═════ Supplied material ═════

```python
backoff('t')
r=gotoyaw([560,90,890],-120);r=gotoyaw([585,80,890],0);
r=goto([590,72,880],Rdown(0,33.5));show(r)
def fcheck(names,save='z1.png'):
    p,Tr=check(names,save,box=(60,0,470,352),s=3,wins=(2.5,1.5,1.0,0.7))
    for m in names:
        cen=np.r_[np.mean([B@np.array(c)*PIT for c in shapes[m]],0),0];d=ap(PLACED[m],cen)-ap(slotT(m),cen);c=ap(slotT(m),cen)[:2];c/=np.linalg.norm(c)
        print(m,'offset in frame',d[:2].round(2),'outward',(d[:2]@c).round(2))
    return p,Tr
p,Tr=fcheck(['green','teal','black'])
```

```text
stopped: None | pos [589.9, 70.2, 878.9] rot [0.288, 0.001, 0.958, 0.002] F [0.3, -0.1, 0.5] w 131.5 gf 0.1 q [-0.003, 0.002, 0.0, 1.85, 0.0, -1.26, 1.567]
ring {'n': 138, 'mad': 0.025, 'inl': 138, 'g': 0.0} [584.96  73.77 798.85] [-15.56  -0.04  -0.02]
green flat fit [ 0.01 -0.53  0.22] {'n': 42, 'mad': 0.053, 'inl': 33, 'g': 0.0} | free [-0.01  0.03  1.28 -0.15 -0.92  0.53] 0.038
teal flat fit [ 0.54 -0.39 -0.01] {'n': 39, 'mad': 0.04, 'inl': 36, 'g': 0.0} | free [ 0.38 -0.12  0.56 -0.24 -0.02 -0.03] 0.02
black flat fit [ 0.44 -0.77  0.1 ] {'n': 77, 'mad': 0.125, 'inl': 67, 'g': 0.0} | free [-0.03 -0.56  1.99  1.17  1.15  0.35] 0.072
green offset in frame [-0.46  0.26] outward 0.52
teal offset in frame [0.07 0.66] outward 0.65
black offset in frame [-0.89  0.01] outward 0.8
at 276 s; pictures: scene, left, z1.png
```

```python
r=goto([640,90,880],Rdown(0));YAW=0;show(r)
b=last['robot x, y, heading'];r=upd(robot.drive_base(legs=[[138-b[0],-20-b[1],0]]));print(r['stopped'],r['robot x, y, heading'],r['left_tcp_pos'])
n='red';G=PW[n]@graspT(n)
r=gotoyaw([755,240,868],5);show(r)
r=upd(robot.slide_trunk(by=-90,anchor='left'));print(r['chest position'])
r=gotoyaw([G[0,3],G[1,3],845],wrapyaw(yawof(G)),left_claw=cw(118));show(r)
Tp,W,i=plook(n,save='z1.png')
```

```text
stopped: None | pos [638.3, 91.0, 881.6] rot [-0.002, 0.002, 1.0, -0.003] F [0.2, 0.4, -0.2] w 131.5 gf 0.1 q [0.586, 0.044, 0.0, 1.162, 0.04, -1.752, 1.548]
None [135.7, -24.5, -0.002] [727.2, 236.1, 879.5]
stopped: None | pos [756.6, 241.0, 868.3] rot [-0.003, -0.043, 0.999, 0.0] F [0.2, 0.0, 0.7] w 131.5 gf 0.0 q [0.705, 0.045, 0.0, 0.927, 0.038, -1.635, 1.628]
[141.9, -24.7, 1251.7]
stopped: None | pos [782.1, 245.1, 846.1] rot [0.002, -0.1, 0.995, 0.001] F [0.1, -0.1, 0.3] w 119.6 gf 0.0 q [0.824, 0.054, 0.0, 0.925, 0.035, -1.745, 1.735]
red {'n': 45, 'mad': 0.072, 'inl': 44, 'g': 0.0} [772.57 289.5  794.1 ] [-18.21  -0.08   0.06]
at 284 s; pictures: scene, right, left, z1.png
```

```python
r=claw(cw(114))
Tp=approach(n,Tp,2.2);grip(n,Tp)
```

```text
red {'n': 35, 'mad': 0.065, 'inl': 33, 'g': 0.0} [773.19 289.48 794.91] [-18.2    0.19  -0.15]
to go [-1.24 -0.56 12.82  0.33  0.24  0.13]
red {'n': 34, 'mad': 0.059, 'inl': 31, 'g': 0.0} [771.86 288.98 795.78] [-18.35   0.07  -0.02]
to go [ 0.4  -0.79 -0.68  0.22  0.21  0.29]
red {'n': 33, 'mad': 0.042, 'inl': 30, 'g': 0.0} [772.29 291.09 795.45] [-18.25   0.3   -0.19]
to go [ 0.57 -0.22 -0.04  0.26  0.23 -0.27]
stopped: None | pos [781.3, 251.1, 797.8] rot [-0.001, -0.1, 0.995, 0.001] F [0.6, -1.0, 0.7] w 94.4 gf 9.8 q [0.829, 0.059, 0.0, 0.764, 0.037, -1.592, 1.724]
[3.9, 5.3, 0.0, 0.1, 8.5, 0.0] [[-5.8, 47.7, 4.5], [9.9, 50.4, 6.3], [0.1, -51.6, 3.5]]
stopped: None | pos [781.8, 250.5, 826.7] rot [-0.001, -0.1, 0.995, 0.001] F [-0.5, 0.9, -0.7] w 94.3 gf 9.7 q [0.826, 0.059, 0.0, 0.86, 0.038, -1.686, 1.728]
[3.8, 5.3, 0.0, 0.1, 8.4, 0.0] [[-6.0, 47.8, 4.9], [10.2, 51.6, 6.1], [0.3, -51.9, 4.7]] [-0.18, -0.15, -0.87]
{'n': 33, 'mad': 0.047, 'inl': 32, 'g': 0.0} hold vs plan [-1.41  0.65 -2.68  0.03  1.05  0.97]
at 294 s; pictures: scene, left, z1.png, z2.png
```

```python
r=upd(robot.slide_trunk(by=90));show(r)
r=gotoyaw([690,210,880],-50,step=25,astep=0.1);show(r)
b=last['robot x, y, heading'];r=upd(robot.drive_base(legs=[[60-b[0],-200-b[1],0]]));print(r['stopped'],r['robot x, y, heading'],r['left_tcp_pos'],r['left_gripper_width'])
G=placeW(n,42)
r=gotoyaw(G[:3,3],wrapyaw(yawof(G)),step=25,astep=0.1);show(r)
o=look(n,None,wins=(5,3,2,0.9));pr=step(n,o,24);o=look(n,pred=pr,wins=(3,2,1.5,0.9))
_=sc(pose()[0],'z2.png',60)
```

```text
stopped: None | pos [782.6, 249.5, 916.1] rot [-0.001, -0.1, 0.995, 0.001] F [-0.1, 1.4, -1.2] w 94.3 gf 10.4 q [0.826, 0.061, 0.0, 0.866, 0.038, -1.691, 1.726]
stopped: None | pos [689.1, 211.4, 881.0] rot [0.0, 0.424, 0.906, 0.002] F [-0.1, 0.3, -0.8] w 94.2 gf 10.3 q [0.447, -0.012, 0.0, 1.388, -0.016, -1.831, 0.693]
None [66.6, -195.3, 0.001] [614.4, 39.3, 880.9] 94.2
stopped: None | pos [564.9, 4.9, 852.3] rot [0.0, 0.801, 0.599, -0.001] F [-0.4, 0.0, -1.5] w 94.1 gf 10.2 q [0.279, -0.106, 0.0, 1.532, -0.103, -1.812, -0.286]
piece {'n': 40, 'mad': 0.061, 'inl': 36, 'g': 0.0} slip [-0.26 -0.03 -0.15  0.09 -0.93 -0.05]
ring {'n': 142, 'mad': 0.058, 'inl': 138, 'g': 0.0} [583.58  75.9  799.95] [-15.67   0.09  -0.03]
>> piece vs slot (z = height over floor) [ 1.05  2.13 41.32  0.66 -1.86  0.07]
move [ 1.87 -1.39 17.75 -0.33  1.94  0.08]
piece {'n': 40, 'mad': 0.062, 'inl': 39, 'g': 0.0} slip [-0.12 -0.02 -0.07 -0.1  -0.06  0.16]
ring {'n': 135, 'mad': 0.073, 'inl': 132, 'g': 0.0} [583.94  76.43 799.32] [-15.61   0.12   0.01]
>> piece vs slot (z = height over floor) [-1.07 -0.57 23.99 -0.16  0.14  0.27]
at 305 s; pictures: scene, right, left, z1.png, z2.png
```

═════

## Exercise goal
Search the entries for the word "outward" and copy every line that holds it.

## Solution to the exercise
        print(m,'offset in frame',d[:2].round(2),'outward',(d[:2]@c).round(2))
green offset in frame [-0.46  0.26] outward 0.52
teal offset in frame [0.07 0.66] outward 0.65
black offset in frame [-0.89  0.01] outward 0.8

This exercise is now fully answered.